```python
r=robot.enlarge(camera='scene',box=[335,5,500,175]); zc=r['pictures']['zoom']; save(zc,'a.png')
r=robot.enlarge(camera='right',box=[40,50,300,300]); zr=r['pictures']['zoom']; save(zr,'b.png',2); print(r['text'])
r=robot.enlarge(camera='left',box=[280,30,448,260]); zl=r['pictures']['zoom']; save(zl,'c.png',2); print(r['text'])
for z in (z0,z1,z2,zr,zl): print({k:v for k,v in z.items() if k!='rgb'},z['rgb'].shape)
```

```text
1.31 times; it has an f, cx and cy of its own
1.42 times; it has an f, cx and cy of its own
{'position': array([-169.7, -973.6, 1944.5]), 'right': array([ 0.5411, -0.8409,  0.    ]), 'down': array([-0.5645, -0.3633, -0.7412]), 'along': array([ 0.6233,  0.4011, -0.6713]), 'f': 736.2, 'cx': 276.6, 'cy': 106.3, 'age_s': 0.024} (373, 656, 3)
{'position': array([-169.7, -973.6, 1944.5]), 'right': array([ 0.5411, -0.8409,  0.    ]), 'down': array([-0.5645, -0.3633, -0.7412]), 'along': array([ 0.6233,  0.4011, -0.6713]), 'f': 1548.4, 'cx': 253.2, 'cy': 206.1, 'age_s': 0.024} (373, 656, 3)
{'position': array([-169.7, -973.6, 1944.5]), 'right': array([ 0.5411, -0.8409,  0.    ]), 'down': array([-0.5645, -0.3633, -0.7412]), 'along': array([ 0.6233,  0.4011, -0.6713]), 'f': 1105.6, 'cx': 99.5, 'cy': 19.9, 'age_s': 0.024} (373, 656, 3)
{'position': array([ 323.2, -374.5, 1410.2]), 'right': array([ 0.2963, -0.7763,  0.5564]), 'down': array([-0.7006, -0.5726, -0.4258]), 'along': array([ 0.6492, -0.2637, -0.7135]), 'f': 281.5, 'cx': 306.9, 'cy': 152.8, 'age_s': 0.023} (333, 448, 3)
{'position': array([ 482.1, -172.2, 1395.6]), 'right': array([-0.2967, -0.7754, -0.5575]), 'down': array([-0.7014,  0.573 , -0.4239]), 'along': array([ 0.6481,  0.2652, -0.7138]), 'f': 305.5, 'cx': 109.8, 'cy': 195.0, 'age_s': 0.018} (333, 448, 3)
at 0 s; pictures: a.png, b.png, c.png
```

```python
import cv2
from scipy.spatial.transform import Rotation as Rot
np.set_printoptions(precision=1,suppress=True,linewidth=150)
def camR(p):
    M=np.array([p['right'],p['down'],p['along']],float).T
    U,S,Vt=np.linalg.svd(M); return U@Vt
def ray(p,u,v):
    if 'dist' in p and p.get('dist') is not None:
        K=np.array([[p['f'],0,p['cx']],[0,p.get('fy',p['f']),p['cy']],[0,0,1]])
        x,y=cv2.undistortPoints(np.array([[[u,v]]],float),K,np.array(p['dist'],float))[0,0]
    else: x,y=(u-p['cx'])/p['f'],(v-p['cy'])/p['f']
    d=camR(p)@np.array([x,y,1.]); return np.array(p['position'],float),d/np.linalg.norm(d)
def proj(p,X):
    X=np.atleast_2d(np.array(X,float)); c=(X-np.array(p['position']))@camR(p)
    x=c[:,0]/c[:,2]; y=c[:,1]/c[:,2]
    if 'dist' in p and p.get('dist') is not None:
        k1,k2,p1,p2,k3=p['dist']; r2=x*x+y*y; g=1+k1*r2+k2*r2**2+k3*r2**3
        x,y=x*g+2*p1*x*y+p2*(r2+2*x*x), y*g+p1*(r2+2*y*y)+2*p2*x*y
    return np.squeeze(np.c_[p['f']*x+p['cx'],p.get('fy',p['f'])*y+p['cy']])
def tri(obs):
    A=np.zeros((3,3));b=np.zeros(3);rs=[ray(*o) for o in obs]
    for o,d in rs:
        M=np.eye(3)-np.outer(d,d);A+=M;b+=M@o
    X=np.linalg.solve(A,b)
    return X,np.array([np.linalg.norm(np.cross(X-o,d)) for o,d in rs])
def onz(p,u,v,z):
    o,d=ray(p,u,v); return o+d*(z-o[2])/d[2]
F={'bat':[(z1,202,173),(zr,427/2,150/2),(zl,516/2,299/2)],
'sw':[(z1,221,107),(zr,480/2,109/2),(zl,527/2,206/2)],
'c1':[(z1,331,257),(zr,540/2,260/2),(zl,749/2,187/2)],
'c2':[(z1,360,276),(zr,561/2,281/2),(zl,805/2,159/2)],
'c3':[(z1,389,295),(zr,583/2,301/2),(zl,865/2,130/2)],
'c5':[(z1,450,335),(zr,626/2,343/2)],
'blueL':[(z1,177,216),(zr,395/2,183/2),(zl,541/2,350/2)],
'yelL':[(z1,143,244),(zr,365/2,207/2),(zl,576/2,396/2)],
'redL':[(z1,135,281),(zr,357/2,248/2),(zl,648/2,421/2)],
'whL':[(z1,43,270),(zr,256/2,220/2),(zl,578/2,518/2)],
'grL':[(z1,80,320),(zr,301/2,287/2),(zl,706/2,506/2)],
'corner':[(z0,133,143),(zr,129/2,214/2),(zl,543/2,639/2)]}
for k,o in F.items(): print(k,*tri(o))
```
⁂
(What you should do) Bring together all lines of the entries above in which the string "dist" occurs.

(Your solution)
    if 'dist' in p and p.get('dist') is not None:
        x,y=cv2.undistortPoints(np.array([[[u,v]]],float),K,np.array(p['dist'],float))[0,0]
    if 'dist' in p and p.get('dist') is not None:
        k1,k2,p1,p2,k3=p['dist']; r2=x*x+y*y; g=1+k1*r2+k2*r2**2+k3*r2**3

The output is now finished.